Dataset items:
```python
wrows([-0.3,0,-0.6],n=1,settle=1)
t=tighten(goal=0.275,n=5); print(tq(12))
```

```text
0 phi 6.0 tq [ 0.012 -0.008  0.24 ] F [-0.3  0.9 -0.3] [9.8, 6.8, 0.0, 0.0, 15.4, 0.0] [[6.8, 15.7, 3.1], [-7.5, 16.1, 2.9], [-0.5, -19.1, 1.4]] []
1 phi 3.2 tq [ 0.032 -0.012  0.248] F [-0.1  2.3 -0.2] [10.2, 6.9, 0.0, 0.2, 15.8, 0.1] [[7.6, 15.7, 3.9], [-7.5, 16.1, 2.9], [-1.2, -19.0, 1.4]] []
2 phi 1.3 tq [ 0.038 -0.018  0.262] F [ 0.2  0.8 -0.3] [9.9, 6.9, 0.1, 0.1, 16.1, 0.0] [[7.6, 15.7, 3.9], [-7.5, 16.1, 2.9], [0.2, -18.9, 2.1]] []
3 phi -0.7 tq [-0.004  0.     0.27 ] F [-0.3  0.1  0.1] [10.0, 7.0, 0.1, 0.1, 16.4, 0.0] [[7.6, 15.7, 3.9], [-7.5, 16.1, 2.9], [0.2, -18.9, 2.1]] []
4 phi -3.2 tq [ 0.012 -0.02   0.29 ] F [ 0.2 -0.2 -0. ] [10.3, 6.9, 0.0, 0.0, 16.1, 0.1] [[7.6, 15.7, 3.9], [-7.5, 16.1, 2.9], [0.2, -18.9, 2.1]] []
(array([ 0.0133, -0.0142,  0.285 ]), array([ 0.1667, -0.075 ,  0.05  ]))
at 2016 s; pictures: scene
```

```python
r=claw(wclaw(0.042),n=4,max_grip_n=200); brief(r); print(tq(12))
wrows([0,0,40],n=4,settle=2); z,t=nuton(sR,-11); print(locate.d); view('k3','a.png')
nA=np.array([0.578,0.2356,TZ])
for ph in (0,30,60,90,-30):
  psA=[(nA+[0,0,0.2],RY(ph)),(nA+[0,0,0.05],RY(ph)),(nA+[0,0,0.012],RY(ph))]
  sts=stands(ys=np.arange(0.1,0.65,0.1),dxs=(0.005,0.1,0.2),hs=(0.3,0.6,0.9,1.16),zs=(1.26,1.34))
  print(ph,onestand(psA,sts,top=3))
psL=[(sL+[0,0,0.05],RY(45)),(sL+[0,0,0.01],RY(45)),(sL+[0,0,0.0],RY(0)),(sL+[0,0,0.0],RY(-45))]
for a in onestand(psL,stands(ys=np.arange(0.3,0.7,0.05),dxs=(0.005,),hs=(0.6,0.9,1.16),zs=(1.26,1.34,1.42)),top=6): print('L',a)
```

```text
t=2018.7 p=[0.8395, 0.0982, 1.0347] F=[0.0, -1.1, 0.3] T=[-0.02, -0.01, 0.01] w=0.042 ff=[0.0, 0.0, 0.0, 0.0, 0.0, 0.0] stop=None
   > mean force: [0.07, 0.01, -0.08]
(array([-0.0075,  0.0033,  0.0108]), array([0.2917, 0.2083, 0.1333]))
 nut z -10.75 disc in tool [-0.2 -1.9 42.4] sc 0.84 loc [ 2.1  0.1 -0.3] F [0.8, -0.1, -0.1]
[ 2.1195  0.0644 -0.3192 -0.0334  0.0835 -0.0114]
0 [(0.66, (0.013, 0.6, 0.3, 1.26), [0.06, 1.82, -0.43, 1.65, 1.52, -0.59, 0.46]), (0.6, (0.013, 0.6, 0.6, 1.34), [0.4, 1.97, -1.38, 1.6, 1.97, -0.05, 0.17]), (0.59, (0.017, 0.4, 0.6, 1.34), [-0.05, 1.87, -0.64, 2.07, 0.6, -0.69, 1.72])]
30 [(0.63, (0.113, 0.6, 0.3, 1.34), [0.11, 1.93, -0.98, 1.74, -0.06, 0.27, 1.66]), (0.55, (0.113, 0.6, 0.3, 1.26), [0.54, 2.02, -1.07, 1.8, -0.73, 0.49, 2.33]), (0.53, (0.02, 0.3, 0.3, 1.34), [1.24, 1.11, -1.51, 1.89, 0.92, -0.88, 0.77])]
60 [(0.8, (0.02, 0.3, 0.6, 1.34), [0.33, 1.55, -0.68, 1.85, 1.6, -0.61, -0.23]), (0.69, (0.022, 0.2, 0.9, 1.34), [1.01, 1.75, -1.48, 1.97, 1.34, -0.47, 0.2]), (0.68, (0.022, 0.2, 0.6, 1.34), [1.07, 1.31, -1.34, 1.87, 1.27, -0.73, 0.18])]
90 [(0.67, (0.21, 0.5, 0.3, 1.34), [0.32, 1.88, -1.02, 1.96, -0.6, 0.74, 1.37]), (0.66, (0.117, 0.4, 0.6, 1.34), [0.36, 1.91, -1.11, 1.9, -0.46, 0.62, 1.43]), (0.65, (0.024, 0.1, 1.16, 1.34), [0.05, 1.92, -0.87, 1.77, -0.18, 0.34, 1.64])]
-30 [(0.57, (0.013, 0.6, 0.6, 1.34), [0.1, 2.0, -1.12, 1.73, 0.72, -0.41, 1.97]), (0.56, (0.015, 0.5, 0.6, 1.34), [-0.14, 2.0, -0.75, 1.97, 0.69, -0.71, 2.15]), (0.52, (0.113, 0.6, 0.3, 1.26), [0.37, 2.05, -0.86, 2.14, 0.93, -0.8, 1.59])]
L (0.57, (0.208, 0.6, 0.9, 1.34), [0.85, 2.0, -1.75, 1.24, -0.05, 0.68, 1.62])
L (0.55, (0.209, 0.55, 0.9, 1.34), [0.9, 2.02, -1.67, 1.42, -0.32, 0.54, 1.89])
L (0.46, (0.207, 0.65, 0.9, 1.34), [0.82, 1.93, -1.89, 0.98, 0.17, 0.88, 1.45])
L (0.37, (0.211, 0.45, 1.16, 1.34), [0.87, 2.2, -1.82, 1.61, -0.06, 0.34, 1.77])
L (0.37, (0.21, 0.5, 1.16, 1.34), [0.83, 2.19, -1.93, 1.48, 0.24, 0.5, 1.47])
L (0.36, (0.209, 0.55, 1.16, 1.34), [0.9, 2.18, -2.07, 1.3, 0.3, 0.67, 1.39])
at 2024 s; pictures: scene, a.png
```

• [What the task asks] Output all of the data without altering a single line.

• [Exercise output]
```python
wrows([-0.3,0,-0.6],n=1,settle=1)
t=tighten(goal=0.275,n=5); print(tq(12))
```

```text
0 phi 6.0 tq [ 0.012 -0.008  0.24 ] F [-0.3  0.9 -0.3] [9.8, 6.8, 0.0, 0.0, 15.4, 0.0] [[6.8, 15.7, 3.1], [-7.5, 16.1, 2.9], [-0.5, -19.1, 1.4]] []
1 phi 3.2 tq [ 0.032 -0.012  0.248] F [-0.1  2.3 -0.2] [10.2, 6.9, 0.0, 0.2, 15.8, 0.1] [[7.6, 15.7, 3.9], [-7.5, 16.1, 2.9], [-1.2, -19.0, 1.4]] []
2 phi 1.3 tq [ 0.038 -0.018  0.262] F [ 0.2  0.8 -0.3] [9.9, 6.9, 0.1, 0.1, 16.1, 0.0] [[7.6, 15.7, 3.9], [-7.5, 16.1, 2.9], [0.2, -18.9, 2.1]] []
3 phi -0.7 tq [-0.004  0.     0.27 ] F [-0.3  0.1  0.1] [10.0, 7.0, 0.1, 0.1, 16.4, 0.0] [[7.6, 15.7, 3.9], [-7.5, 16.1, 2.9], [0.2, -18.9, 2.1]] []
4 phi -3.2 tq [ 0.012 -0.02   0.29 ] F [ 0.2 -0.2 -0. ] [10.3, 6.9, 0.0, 0.0, 16.1, 0.1] [[7.6, 15.7, 3.9], [-7.5, 16.1, 2.9], [0.2, -18.9, 2.1]] []
(array([ 0.0133, -0.0142,  0.285 ]), array([ 0.1667, -0.075 ,  0.05  ]))
at 2016 s; pictures: scene
```

```python
r=claw(wclaw(0.042),n=4,max_grip_n=200); brief(r); print(tq(12))
wrows([0,0,40],n=4,settle=2); z,t=nuton(sR,-11); print(locate.d); view('k3','a.png')
nA=np.array([0.578,0.2356,TZ])
for ph in (0,30,60,90,-30):
  psA=[(nA+[0,0,0.2],RY(ph)),(nA+[0,0,0.05],RY(ph)),(nA+[0,0,0.012],RY(ph))]
  sts=stands(ys=np.arange(0.1,0.65,0.1),dxs=(0.005,0.1,0.2),hs=(0.3,0.6,0.9,1.16),zs=(1.26,1.34))
  print(ph,onestand(psA,sts,top=3))
psL=[(sL+[0,0,0.05],RY(45)),(sL+[0,0,0.01],RY(45)),(sL+[0,0,0.0],RY(0)),(sL+[0,0,0.0],RY(-45))]
for a in onestand(psL,stands(ys=np.arange(0.3,0.7,0.05),dxs=(0.005,),hs=(0.6,0.9,1.16),zs=(1.26,1.34,1.42)),top=6): print('L',a)
```

```text
t=2018.7 p=[0.8395, 0.0982, 1.0347] F=[0.0, -1.1, 0.3] T=[-0.02, -0.01, 0.01] w=0.042 ff=[0.0, 0.0, 0.0, 0.0, 0.0, 0.0] stop=None
   > mean force: [0.07, 0.01, -0.08]
(array([-0.0075,  0.0033,  0.0108]), array([0.2917, 0.2083, 0.1333]))
 nut z -10.75 disc in tool [-0.2 -1.9 42.4] sc 0.84 loc [ 2.1  0.1 -0.3] F [0.8, -0.1, -0.1]
[ 2.1195  0.0644 -0.3192 -0.0334  0.0835 -0.0114]
0 [(0.66, (0.013, 0.6, 0.3, 1.26), [0.06, 1.82, -0.43, 1.65, 1.52, -0.59, 0.46]), (0.6, (0.013, 0.6, 0.6, 1.34), [0.4, 1.97, -1.38, 1.6, 1.97, -0.05, 0.17]), (0.59, (0.017, 0.4, 0.6, 1.34), [-0.05, 1.87, -0.64, 2.07, 0.6, -0.69, 1.72])]
30 [(0.63, (0.113, 0.6, 0.3, 1.34), [0.11, 1.93, -0.98, 1.74, -0.06, 0.27, 1.66]), (0.55, (0.113, 0.6, 0.3, 1.26), [0.54, 2.02, -1.07, 1.8, -0.73, 0.49, 2.33]), (0.53, (0.02, 0.3, 0.3, 1.34), [1.24, 1.11, -1.51, 1.89, 0.92, -0.88, 0.77])]
60 [(0.8, (0.02, 0.3, 0.6, 1.34), [0.33, 1.55, -0.68, 1.85, 1.6, -0.61, -0.23]), (0.69, (0.022, 0.2, 0.9, 1.34), [1.01, 1.75, -1.48, 1.97, 1.34, -0.47, 0.2]), (0.68, (0.022, 0.2, 0.6, 1.34), [1.07, 1.31, -1.34, 1.87, 1.27, -0.73, 0.18])]
90 [(0.67, (0.21, 0.5, 0.3, 1.34), [0.32, 1.88, -1.02, 1.96, -0.6, 0.74, 1.37]), (0.66, (0.117, 0.4, 0.6, 1.34), [0.36, 1.91, -1.11, 1.9, -0.46, 0.62, 1.43]), (0.65, (0.024, 0.1, 1.16, 1.34), [0.05, 1.92, -0.87, 1.77, -0.18, 0.34, 1.64])]
-30 [(0.57, (0.013, 0.6, 0.6, 1.34), [0.1, 2.0, -1.12, 1.73, 0.72, -0.41, 1.97]), (0.56, (0.015, 0.5, 0.6, 1.34), [-0.14, 2.0, -0.75, 1.97, 0.69, -0.71, 2.15]), (0.52, (0.113, 0.6, 0.3, 1.26), [0.37, 2.05, -0.86, 2.14, 0.93, -0.8, 1.59])]
L (0.57, (0.208, 0.6, 0.9, 1.34), [0.85, 2.0, -1.75, 1.24, -0.05, 0.68, 1.62])
L (0.55, (0.209, 0.55, 0.9, 1.34), [0.9, 2.02, -1.67, 1.42, -0.32, 0.54, 1.89])
L (0.46, (0.207, 0.65, 0.9, 1.34), [0.82, 1.93, -1.89, 0.98, 0.17, 0.88, 1.45])
L (0.37, (0.211, 0.45, 1.16, 1.34), [0.87, 2.2, -1.82, 1.61, -0.06, 0.34, 1.77])
L (0.37, (0.21, 0.5, 1.16, 1.34), [0.83, 2.19, -1.93, 1.48, 0.24, 0.5, 1.47])
L (0.36, (0.209, 0.55, 1.16, 1.34), [0.9, 2.18, -2.07, 1.3, 0.3, 0.67, 1.39])
at 2024 s; pictures: scene, a.png
```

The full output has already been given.